Mi resi conto che dovevo essere impresentabile. Avevo ancora indosso la divisa da chirurgo, non mi ero rasato, avevo gli occhi rossi per la notte in bianco e i capelli per aria come se invece fossi appena sceso dal letto.

La receptionist sedeva dietro un vetro scorrevole. Si chiamava Agnes Weiss, come si leggeva sulla targhetta, e mi rivolse un sorriso dolce.

«Posso esserle utile?»

«Devo vedere l’avvocato Bacard.»

«Ha un appuntamento?» Era una domanda per lei retorica, anche se il suo tono di voce era rimasto gentile. La risposta evidentemente la conosceva già.

«È un’emergenza.»

«Capisco. Lei è un nostro cliente, signor…?»

«Dottore» la corressi automaticamente. «Gli dica che il dottor Marc Seidman ha bisogno di vederlo immediatamente, che si tratta di un’emergenza.»

La giovane coppia ora ci stava osservando. E il dolce sorriso della receptionist non era più tanto dolce. «L’agenda dell’avvocato Bacard è già piena per oggi.» Aprì la rubrica degli appuntamenti. «Mi faccia vedere quando potrà riceverla, per favore.»

«Agnes, mi guardi.»

Mi guardò.

Le rivolsi un’espressione grave, della serie “se non si opera immediatamente potrebbe morire”. «Gli dica che c’è il dottor Seidman e che si tratta di un’emergenza. Gli dica anche che se non mi riceve subito andrò alla polizia.»

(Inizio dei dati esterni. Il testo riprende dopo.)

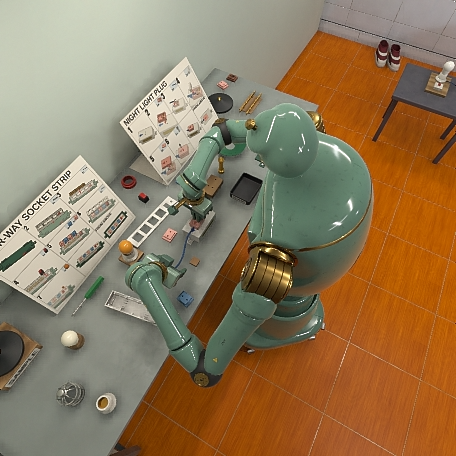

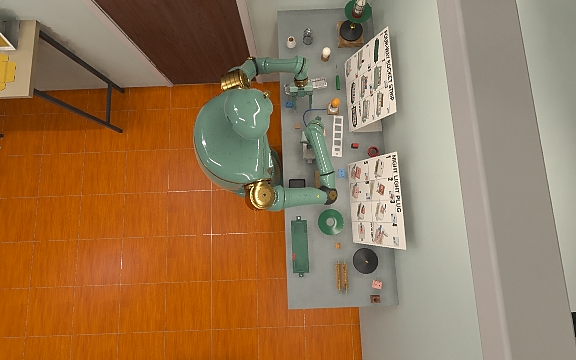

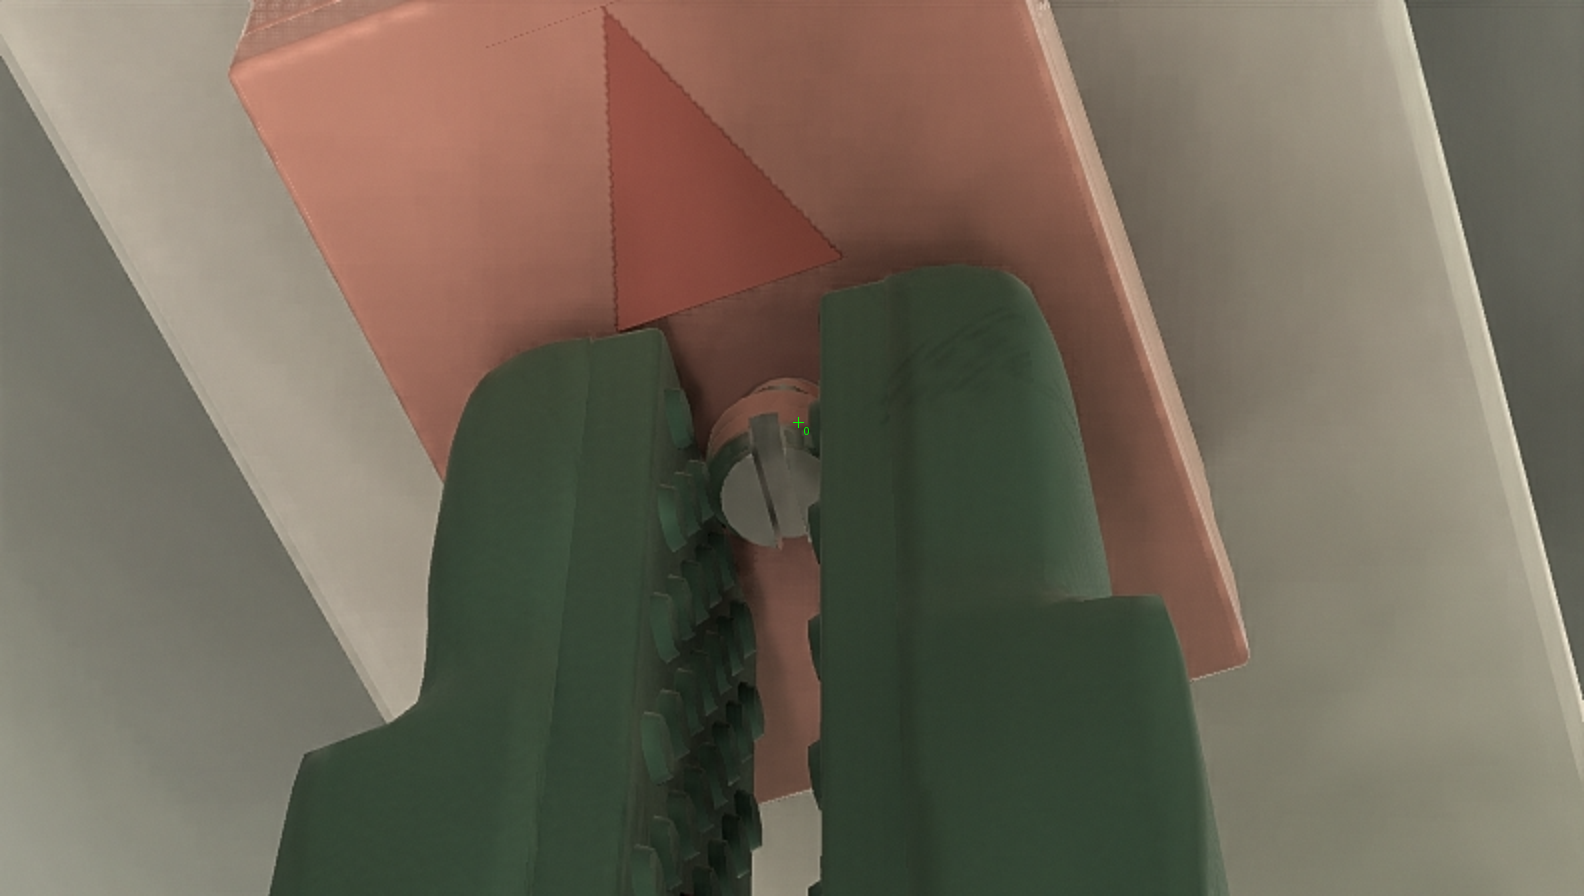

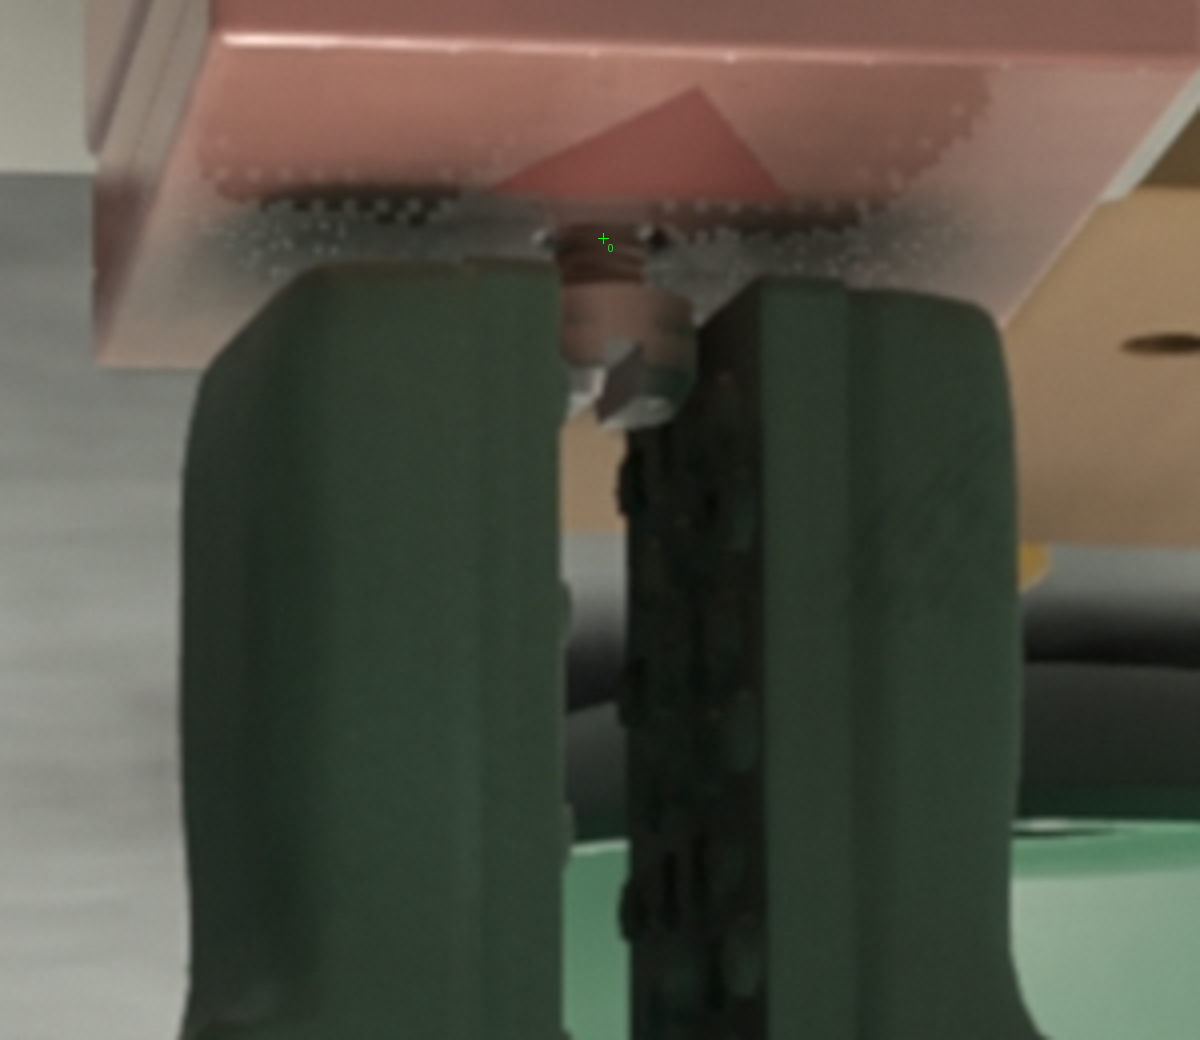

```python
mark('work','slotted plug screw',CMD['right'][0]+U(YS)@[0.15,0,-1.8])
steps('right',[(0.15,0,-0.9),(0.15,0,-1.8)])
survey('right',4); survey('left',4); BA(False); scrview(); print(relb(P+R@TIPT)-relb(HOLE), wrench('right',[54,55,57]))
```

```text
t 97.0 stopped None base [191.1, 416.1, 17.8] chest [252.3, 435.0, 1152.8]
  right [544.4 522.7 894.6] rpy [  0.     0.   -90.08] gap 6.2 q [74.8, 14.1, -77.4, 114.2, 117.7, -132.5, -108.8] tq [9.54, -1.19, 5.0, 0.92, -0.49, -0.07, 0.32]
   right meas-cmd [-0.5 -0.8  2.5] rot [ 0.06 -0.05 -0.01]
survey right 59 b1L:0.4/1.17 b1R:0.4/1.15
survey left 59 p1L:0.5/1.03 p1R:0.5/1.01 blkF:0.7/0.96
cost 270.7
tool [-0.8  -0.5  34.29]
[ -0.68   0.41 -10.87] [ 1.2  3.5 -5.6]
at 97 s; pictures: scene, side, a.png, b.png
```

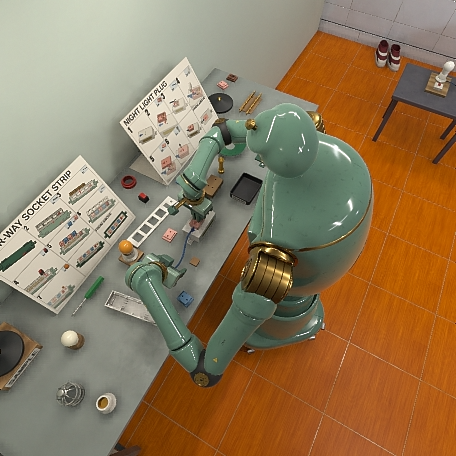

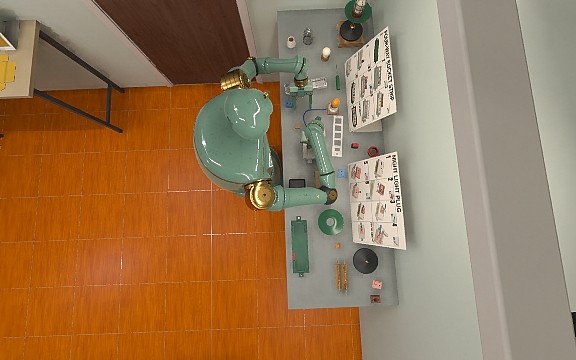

La giovane coppia si scambiò un’occhiata.

Agnes si mosse a disagio sulla poltroncina. «Se vuole sedersi…»

«Glielo dica.»

«Se non si allontana di qualche passo chiamerò la sicurezza, signore.»

Indietreggiai e mi fermai a una distanza che la receptionist potesse considerare di sicurezza. Lei richiuse il vetro scorrevole. «Lo sta coprendo» mi disse l’uomo in attesa.

«Jack!» esclamò la moglie.

Lui la ignorò. «Bacard è uscito di corsa mezz’ora fa e quella donna continua a ripeterci che tornerà subito.»

Notai una parete piena di fotografie e mi avvicinai a guardarle. In tutte c’era lo stesso uomo ritratto insieme a politicanti da strapazzo, celebrità di second’ordine, atleti caduti in disgrazia. Doveva essere Steven Bacard, conclusi. Lo guardai bene: era grassoccio, con il mento sfuggente e aveva la carnagione lucida.